CORNISH: OK, listeners, what you can't see that the audience at this event can is a massive photo from a magazine spread projected on the screen behind us. It's Riz Ahmed lying on a leather couch oiled up with his shirt undone.

(CHEERING)

CORNISH: What's this like for you?

(LAUGHTER)

AHMED: Pretty awkward as you can see.

CORNISH: But it also means you're kind of put on a pedestal - right? - especially when somebody is, like, smart on current events and issues of the day. Then you are the kind of woke Internet boyfriend. And that is a pedestal you can be knocked off of. How precarious does it feel - that kind of popularity?

AHMED: OK, what is - I mean, two things I think to talk about what you said. First is this idea of kind of embracing your sexuality as a man, as a brown man in particular. That's something that sometimes I feel is, like, a little bit corny. Let's face it. You know, it can be. But I also think it's something that's kind of important to do because I think often brown men in our culture in diaspora are not allowed to be sexual, sensitive or sensual. They're, like, either terrorist barbarians that are going to come and eat your kids, or they're completely emasculated, and they're not objects of desire at all.

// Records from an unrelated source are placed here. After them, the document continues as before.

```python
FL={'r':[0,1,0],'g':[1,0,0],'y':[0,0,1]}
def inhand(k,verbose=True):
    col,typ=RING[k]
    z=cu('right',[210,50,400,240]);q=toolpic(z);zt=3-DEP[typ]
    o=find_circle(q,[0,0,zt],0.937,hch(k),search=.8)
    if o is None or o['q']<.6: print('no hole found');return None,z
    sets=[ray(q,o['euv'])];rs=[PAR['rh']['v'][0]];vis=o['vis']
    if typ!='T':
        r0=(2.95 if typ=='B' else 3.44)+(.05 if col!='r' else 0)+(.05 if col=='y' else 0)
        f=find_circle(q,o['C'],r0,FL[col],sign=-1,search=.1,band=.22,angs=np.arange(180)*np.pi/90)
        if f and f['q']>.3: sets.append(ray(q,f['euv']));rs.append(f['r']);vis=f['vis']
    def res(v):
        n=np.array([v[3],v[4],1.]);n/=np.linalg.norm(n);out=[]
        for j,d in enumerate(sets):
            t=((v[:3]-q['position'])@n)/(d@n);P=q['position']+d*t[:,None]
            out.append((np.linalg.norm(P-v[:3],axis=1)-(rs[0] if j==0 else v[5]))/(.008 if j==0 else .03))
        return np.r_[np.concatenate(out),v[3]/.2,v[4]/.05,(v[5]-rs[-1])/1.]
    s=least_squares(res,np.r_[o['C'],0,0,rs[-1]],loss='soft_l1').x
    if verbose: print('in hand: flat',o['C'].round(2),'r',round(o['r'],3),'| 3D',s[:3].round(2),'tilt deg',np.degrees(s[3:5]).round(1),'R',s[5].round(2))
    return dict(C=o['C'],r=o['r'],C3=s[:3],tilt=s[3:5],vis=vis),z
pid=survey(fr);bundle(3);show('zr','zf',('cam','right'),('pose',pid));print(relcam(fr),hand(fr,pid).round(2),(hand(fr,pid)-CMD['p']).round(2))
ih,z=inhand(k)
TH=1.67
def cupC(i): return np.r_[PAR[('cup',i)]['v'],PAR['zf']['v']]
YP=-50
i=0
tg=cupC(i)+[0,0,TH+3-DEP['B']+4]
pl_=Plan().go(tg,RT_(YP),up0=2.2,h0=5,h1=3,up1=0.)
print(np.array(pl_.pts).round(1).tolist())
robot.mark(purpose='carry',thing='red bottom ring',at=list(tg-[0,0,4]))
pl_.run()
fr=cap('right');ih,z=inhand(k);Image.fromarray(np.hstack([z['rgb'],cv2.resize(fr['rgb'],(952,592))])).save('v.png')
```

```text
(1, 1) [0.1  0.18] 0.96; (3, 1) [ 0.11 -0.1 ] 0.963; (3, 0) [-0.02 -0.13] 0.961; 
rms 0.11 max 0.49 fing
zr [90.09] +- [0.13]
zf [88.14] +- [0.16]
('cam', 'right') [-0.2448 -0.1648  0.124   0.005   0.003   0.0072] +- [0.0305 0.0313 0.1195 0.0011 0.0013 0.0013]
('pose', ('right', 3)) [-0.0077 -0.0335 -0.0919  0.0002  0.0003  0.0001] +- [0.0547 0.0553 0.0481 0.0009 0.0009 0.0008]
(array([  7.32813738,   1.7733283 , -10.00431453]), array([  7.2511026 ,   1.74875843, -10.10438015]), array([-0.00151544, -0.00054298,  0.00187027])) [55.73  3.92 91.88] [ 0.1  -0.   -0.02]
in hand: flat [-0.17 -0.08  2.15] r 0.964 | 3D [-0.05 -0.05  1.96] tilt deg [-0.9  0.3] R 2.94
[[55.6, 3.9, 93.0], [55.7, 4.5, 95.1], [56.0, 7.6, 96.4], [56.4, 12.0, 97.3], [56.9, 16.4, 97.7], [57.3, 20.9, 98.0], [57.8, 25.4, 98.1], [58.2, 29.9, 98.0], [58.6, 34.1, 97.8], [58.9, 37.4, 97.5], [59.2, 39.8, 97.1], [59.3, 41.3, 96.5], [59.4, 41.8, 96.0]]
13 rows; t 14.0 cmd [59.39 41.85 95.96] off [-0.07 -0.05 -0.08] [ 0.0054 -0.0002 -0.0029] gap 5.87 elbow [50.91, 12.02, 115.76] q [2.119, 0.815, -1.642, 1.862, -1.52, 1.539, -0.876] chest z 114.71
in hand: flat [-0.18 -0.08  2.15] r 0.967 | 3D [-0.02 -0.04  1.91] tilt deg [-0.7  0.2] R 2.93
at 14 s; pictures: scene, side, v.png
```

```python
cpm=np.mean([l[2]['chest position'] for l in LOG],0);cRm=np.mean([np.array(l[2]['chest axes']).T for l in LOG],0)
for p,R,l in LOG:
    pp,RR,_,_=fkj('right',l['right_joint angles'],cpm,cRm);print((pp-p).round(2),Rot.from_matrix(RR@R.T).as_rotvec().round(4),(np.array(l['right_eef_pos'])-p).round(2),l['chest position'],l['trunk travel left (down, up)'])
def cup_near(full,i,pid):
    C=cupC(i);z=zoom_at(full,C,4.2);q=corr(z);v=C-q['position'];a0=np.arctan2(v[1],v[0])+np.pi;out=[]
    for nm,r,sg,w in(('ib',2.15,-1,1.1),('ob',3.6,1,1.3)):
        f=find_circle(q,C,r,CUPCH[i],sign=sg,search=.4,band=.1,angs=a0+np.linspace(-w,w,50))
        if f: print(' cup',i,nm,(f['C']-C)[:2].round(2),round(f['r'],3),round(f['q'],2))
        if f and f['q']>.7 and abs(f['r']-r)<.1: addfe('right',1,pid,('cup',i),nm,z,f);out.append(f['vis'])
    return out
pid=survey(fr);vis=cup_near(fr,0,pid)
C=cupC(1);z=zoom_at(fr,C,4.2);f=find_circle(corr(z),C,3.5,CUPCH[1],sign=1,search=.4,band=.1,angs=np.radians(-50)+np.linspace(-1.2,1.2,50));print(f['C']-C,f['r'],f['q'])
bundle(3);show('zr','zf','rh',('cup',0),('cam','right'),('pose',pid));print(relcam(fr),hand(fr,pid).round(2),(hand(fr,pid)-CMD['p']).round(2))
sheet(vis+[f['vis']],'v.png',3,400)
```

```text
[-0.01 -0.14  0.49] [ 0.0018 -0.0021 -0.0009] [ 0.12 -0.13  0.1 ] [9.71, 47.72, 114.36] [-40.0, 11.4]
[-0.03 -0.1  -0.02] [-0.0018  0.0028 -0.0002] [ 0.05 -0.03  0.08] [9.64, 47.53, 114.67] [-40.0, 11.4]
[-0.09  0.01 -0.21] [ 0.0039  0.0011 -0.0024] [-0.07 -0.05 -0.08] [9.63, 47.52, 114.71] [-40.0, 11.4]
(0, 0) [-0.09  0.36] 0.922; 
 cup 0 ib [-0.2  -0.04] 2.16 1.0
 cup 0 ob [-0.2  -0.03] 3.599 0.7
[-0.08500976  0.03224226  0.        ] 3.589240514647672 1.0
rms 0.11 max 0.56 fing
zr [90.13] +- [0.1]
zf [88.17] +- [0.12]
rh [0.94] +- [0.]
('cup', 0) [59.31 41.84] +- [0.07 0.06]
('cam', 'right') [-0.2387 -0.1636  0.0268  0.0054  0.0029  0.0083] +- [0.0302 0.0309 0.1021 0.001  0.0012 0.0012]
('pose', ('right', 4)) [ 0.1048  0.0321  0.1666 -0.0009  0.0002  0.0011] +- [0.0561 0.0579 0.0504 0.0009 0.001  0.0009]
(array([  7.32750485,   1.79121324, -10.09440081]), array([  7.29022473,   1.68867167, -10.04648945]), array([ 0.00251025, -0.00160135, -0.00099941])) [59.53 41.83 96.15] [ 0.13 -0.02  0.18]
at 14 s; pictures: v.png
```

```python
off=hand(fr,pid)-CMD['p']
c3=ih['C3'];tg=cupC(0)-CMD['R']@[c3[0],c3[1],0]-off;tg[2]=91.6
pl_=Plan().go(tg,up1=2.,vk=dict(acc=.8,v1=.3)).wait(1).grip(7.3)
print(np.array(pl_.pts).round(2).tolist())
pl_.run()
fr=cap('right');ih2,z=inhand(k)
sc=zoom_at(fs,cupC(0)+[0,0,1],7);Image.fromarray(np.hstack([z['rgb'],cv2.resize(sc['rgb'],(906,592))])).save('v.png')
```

You know, I've internalized that dichotomy as well. And in my own mind, I never cast myself as, like, the leading guy or as someone who'd be, you know, desirable in that way. And so that's really a process of re-education and kind of re-examining your self-image to allow yourself to do that, to allow yourself to be that, particularly if you're from a sexually conservative culture. So it's actually something that it's - I think has been part of my journey of growth to allow myself to occupy that space. In terms of, like, being knocked off Internet pedestals, I mean, like, it happens every 10 seconds, doesn't it, you know?

CORNISH: And I ask because you do speak out on ideas, right? You're not afraid to go on some talk show and really say what you think about something. And do you get nervous?

AHMED: Yeah, I guess maybe on some level I do feel like, oh, man, maybe there aren't a lot of people like me doing this. So I do feel a certain responsibility to represent or whatever. But coming with that and speaking to your point of being knocked off of kind of pedestals and disappointing people, you can't ever represent everyone. You can't ever represent everyone's point of view. The idea that I can, like - you know, that any given film, whether it's, like, "Bend It Like Beckham" or "East Is East" or "The Big Sick" or "Goodness Gracious Me" or "The Night Of" can satisfy an experience of a billion Muslims around the world or however many South Asians there are in America - that in itself is patronizing. And it's an unfair burden to place.

But I think the one responsibility you do have is to try and be your full self. And that's going to disappoint certain people. I'm not religious enough for certain people. I'm too religious for other people. I'm going - taking my shirt off too much for some people. I'm not taking it off enough for others, you know?

(LAUGHTER)

CORNISH: No one in this room of course...

AHMED: Yeah.

CORNISH: ...For that last one, yeah.

AHMED: So I think the main responsibility you have is, like, look; I'm going to do me, like, even when it's scary for me, even when I'm going out of my comfort zone and I feel exposed. I'm going to be my fullest, most complex self. And in doing that, hopefully you inspire other people, empower other people to go like, well, all right, you know, if he's going to look like a [expletive] with his shirt off in that, maybe I can, too. Thank you.

(APPLAUSE)

CORNISH: That's Riz Ahmed speaking before a live audience in Brooklyn for NPR Presents.